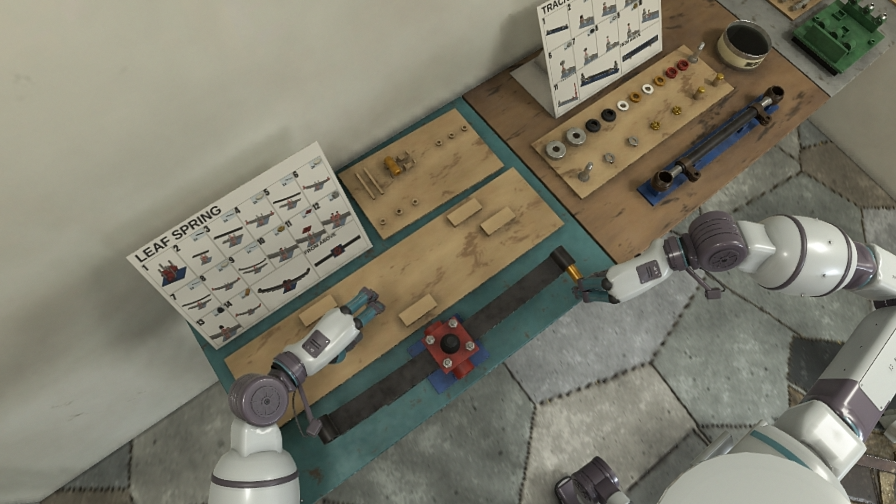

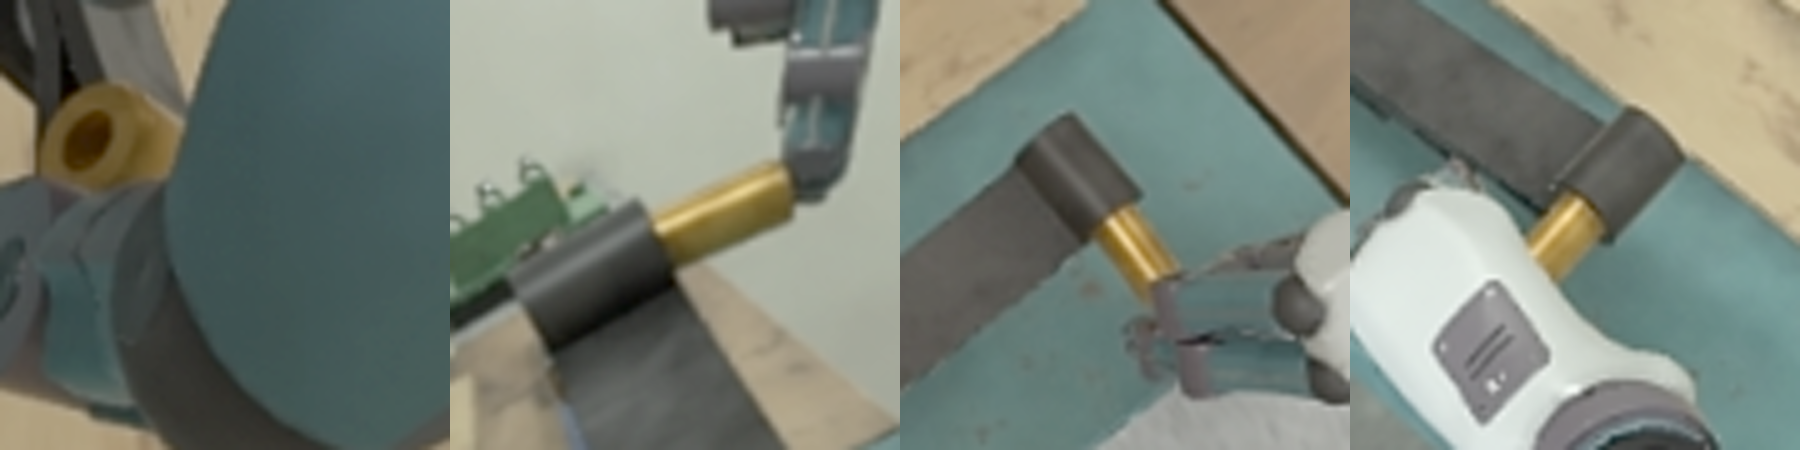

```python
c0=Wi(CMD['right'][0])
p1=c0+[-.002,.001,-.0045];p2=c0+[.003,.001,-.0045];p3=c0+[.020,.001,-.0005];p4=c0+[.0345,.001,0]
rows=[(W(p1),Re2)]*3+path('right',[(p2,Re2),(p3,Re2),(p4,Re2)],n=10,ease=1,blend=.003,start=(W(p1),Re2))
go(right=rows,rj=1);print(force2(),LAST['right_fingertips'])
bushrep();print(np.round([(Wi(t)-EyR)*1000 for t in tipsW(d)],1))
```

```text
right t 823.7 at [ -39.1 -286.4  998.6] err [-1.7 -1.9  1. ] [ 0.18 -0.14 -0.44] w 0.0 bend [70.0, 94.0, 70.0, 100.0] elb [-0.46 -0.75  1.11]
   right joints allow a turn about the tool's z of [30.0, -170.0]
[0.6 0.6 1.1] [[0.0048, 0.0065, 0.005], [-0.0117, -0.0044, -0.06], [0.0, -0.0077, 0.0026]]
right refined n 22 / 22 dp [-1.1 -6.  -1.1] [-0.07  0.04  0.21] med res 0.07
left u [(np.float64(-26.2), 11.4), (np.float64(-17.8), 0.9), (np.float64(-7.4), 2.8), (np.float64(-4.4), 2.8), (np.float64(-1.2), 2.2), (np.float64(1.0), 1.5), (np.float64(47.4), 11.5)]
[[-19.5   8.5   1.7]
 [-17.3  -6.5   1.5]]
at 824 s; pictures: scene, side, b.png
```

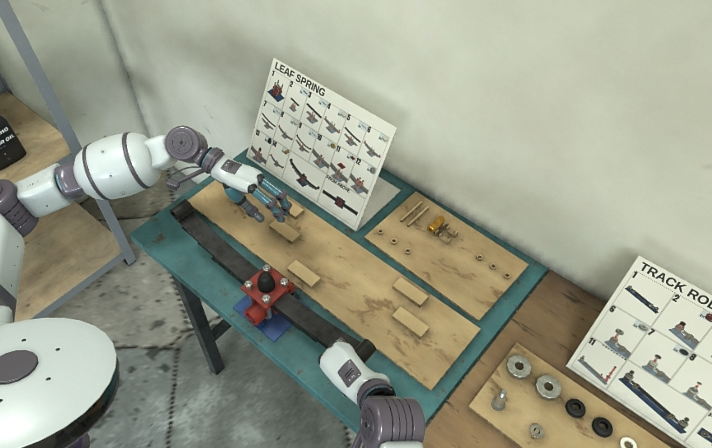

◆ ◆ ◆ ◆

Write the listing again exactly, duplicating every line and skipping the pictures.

```python
c0=Wi(CMD['right'][0])
p1=c0+[-.002,.001,-.0045];p2=c0+[.003,.001,-.0045];p3=c0+[.020,.001,-.0005];p4=c0+[.0345,.001,0]
rows=[(W(p1),Re2)]*3+path('right',[(p2,Re2),(p3,Re2),(p4,Re2)],n=10,ease=1,blend=.003,start=(W(p1),Re2))
go(right=rows,rj=1);print(force2(),LAST['right_fingertips'])
bushrep();print(np.round([(Wi(t)-EyR)*1000 for t in tipsW(d)],1))
```

```text
right t 823.7 at [ -39.1 -286.4  998.6] err [-1.7 -1.9  1. ] [ 0.18 -0.14 -0.44] w 0.0 bend [70.0, 94.0, 70.0, 100.0] elb [-0.46 -0.75  1.11]
   right joints allow a turn about the tool's z of [30.0, -170.0]
[0.6 0.6 1.1] [[0.0048, 0.0065, 0.005], [-0.0117, -0.0044, -0.06], [0.0, -0.0077, 0.0026]]
right refined n 22 / 22 dp [-1.1 -6.  -1.1] [-0.07  0.04  0.21] med res 0.07
left u [(np.float64(-26.2), 11.4), (np.float64(-17.8), 0.9), (np.float64(-7.4), 2.8), (np.float64(-4.4), 2.8), (np.float64(-1.2), 2.2), (np.float64(1.0), 1.5), (np.float64(47.4), 11.5)]
[[-19.5   8.5   1.7]
 [-17.3  -6.5   1.5]]
at 824 s; pictures: scene, side, b.png
```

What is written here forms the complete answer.